According to Charlene Brownlee in her Privacy and Security Law blog: “Nevada has enacted the first data security law that mandates encryption for the transmission of customer personal information. (NRS 597.970)” Brownlee notes, “Companies operating nationally should consider whether their existing policies and procedures regarding transmission of customer personal information comply with this new law.”

In his published account, the Wall Street Journal’s Ben Worthen digs into the new email privacy and data security laws enacted in Nevada and Massachusetts this past year. Worthen draws insight from experts in the field:

“The new state data-security laws are stricter than past regulations, which only required businesses to notify people whose personal information they lost. The new laws establish a standard that can be used by plaintiffs in civil suits to argue that a business that lost data was negligent” -- Miriam Wugmeister, attorney with Morrison & Foerster LLP.”

"We do business in all 50 states so we're definitely reviewing it." -- Andrew Speirs, Information security officer for National Life Group, insurance based in Montpelier, Vt."It's a burden, but it's something you have to do." -- Karen Grant, Chief Privacy Officer for Boston Based Partners HealthCare System Inc., commenting on the $100,000 price tag for complying with the new law.

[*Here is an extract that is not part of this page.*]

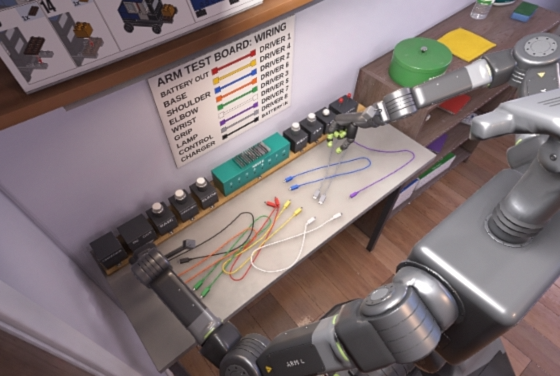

"Breach-notification laws deal with what happens after the horse leaves the barn. [The new regulation] is intended to prevent the horse from getting out of the barn in the first place." -- Daniel Crane, Undersecretary of the Massachusetts Office of Consumer Affairs and Business Regulation.

As for my own firm’s privacy solution, I’m told by Whittier Law Professor Denny Haythorn that “Lawyers should be breaking down your website to use it.” That solution can be viewed for free through the Los Angeles County Bar Association at https://sdx.lawdex.com/partners/lacba/ .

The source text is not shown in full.